Distributionally Robust Optimization under Distorted Expectations

Distributionally robust optimization (DRO) has arose as an important paradigm to address the issue of distributional ambiguity in decision optimization. In its standard form, DRO seeks an optimal solution against the worst-possible expected value evaluated based on a set of candidate distributions. In the case where a decision maker is not risk neutral, the most common scheme applied in DRO to capture one's risk attitude is employing an expected utility functional. In this paper, we propose to address a decision maker's risk attitude in DRO by following an alternative scheme known as ``dual expected utility''. In this scheme, a distortion function is applied to convert physical probabilities to subjective probabilities so that the resulting expectation, also known as distorted expectation, captures the decision maker's risk attitude. Unlike an expected utility functional which is linear in probability, in the dual scheme a distorted expectation is generally non-linear in probability. We distinguish DRO based on distorted expectations by terming it ``Distributionally Robust Risk Optimization'' (DRRO), and show that DRRO can be equally, if not more, tractable to solve than DRO based on utility functionals. Our tractability results hold for any distortion function, and hence our scheme provides more flexibility to capture more realistic forms of risk attitudes.
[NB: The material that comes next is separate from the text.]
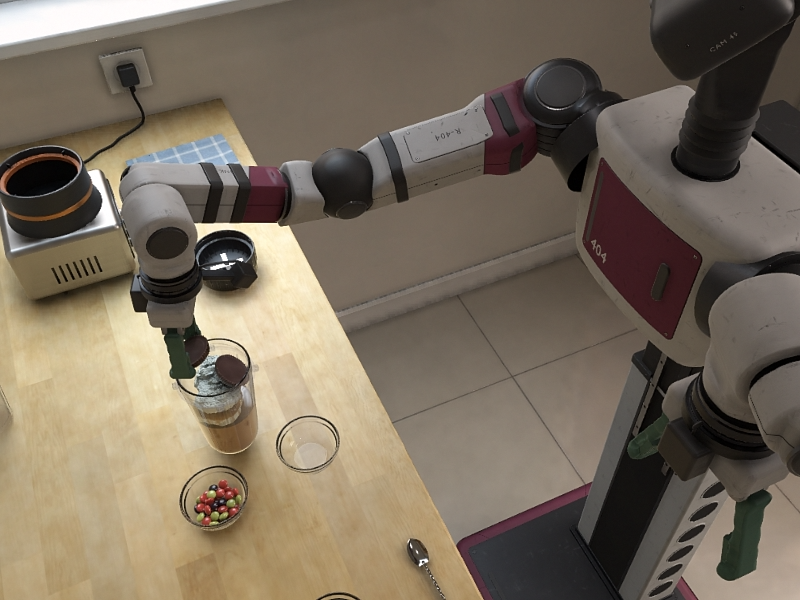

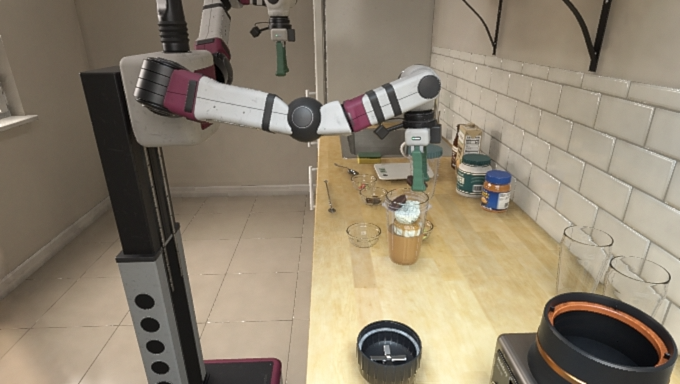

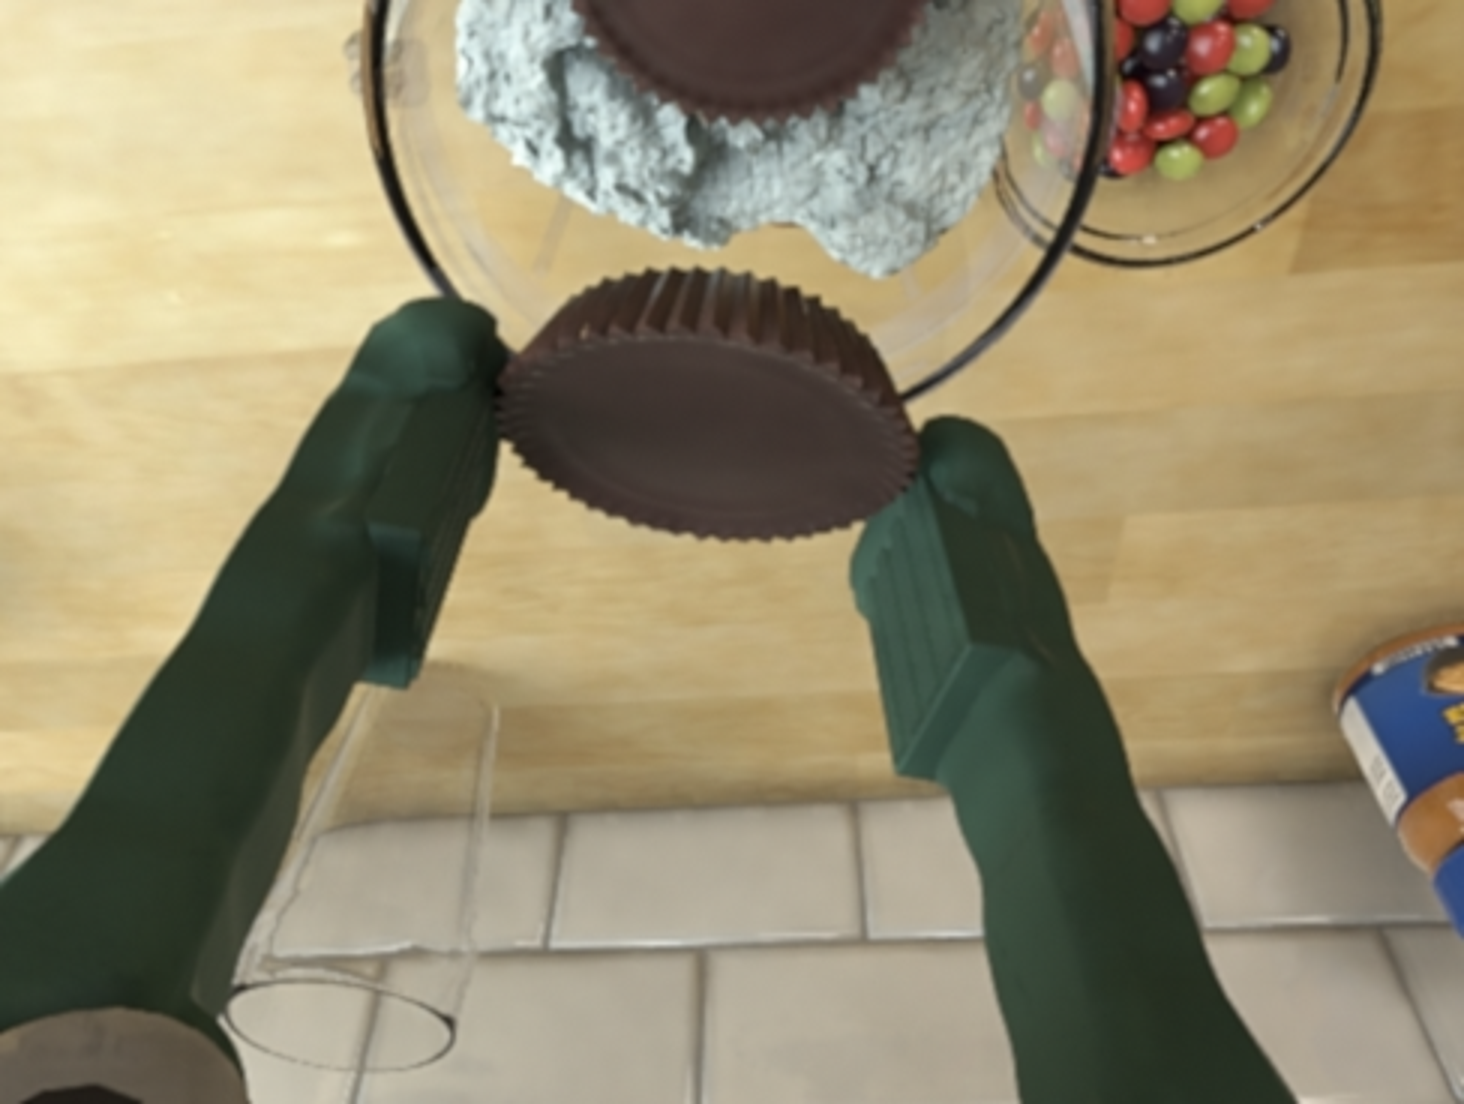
These include, as an important example, the inverse S-shaped distortion functionals that play a prominent role in Cumulative Prospect Theory (CPT), and several other non-convex risk measures developed more recently. Central to our development is the characterization of worst-case distributions based on the notion of convex envelope, which enables us to discover ``hidden convexity" in DRRO. We demonstrate through a numerical example that a production manager who overly weights ``very good" and ``very bad" outcomes may act as if (s)he is risk-averse when taking into account distributional ambiguity. Worst-case distributions are presented that can provide further explanation of such risk-averse behaviour.